Yer Metal Is Olde: Black Sabbath – Heaven and Hell

Hello, controversy! In all of metal, one of the most controversial topics is Black Sabbath with and without Ozzy. Passions are inflamed and regrettable words are spewed in both directions any time this debate comes up. Being a human completely lacking in emotion or empathy, I don’t care about it. I want good albums period, and let’s be honest, this record’s predecessor was Never Say Die!, undoubtedly one of the band’s least finest moments, with or without their infamous leading man. No matter what came next, it was a low bar.1 And what came next was actually, subjectively, unemotionally, one of the band’s finest moments.

Nobody expected Heaven and Hell to be a landmark album, not even Black Sabbath. The band had toiled for nearly a year on the album, with nothing to show for it. Ozzy got canned, Geezer Butler went back home to tend to marital issues, and Tony Iommi wasn’t even sure a Black Sabbath album was in the cards. A side project with former Rainbow/Elf singer Ronnie James Dio was perhaps a better idea, but as the pair jammed it became apparent this was new Black Sabbath material. And when Geezer heard some demos (bass parts had been performed and often written by Geoff Nichols, including the excellent title track) he rejoined the band for recording.2 Nichols moved over to keyboards, which also play an effective role on the album, and Black Sabbath were back off to the races.

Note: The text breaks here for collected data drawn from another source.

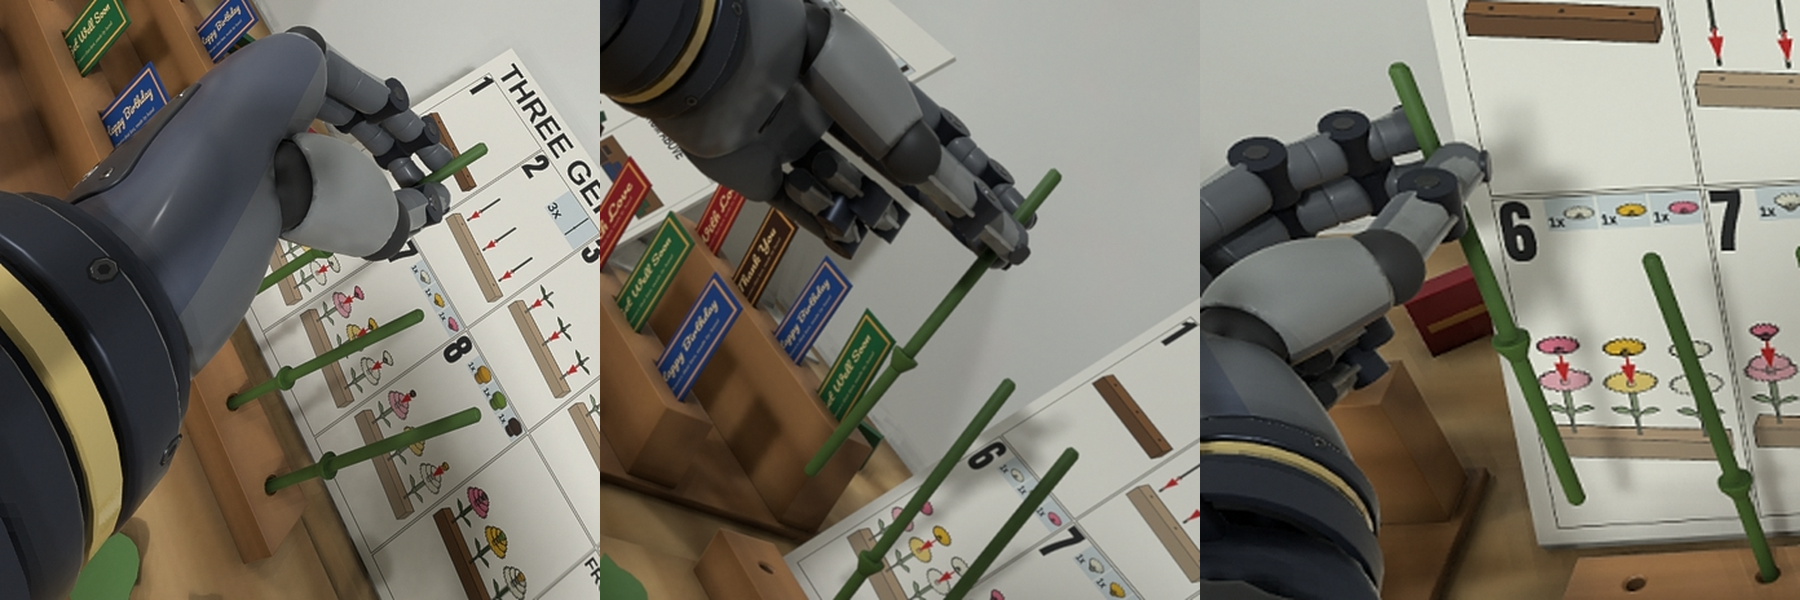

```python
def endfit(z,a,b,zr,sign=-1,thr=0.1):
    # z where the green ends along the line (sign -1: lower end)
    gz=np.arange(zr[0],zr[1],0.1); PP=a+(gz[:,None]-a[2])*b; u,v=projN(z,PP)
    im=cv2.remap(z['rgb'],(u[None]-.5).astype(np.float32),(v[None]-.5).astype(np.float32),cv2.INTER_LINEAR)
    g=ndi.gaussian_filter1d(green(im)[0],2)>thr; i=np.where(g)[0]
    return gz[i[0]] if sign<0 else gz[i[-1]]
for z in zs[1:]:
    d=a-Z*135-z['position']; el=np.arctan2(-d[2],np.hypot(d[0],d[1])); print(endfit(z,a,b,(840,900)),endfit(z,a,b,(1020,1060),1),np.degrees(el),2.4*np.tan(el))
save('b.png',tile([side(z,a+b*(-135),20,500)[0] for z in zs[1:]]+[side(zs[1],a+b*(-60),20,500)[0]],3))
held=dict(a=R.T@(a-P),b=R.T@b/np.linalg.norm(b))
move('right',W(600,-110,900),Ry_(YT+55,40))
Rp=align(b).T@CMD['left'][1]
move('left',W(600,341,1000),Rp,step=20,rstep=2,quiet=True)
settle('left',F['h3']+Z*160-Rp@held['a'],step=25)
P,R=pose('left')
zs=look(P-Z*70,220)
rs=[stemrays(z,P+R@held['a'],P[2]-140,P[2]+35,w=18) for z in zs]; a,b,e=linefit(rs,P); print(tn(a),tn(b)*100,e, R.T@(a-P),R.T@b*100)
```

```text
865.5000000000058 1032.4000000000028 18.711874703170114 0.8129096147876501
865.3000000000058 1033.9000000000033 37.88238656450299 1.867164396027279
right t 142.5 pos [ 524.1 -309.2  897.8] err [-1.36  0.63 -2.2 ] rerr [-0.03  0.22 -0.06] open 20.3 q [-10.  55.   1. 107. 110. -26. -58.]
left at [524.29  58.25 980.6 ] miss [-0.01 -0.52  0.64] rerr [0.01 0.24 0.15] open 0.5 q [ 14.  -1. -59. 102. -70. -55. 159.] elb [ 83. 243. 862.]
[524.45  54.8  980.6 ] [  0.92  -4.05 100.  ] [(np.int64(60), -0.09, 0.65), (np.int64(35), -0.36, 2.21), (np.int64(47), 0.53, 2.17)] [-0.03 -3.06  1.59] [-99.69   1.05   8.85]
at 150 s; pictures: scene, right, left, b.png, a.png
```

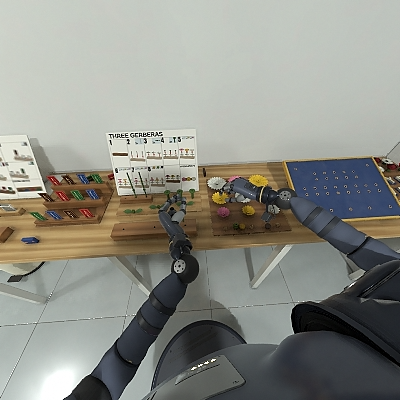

I won’t get into the Dio vs Ozzy debate, but the songs on Heaven and Hell are undeniably more musical and melodic than anything off the previous two Sabbath records. This may have rubbed olde-school fans the wrong way, but looking back this music is amongst the finest the band ever wrote. “Neon Knights” and “Die Young” are two electric, immediate songs that storm out of the blocks with guns blazing, the former with a more modern metal feel than one might expect, the latter with an ominous keyboard intro that would come into play again on follow-up The Mob Rules, and more of the thicker, bass-heavy riffing we had come to expect from the band. Two songs that, forty years and counting, I refuse to skip through when they spring up on the stereo.

Sure there are a couple of throwaway tracks that maybe would have been more suited to Rainbow than Black Sabbath – “Lady Evil” and “Walk Away” both lack bite and menace even though they are solid enough hard rock songs – but the standout songs are legendary. Beyond the two mentioned above, we have the iconic title track and the massive closer, “Lonely is the Word.” That song was a bit of a sign of what was to come in the thick, sludgy, and claustrophobic follow-up, The Mob Rules, a classic foray into doom metal which would be amped up to catastrophic proportions on “The Sign of the Southern Cross” and “Falling off the Edge of the World” the following year. And “Heaven and Hell” is the perfect doom song. A memorable riff, killer bass work, fantastic Dio lyrics, one helluva solo from Iommi, and a hauntingly evil acoustic fadeout make this one of my top twenty songs of all time.

The Dio era was short-lived, but to fans like me who don’t always care about what happened in the past, it produced two great albums (and one pretty good one a few years later). I listen to Heaven and Hell and The Mob Rules more than all other Black Sabbath albums combined. Maybe part of that is due to the inimitable legend Martin Birch,3 who produced many of the greatest metal albums of the era. Maybe it is due to the quality of the songwriting. Maybe it’s the chemistry and vitality that comes through in the songs, something we also saw from Ozzy on his first two solo outings around the same time. Really, though, it’s a combination of all the above, and Heaven and Hell was and remains a must-have album.


Show 3 footnotes

  1. Never Say Die is actually quite good, you Hucking hack! – Steel
  2. On a personal note, I love and hate Mr. Butler. Absolutely one of the best bass players in metal history, but notoriously hard lines to play. Drives me nuts sometimes.
  3. Yeah I bolded his name, and he’s not a band, but the fact that Martin Birch is the most important producer in metal history is a hill I will die on.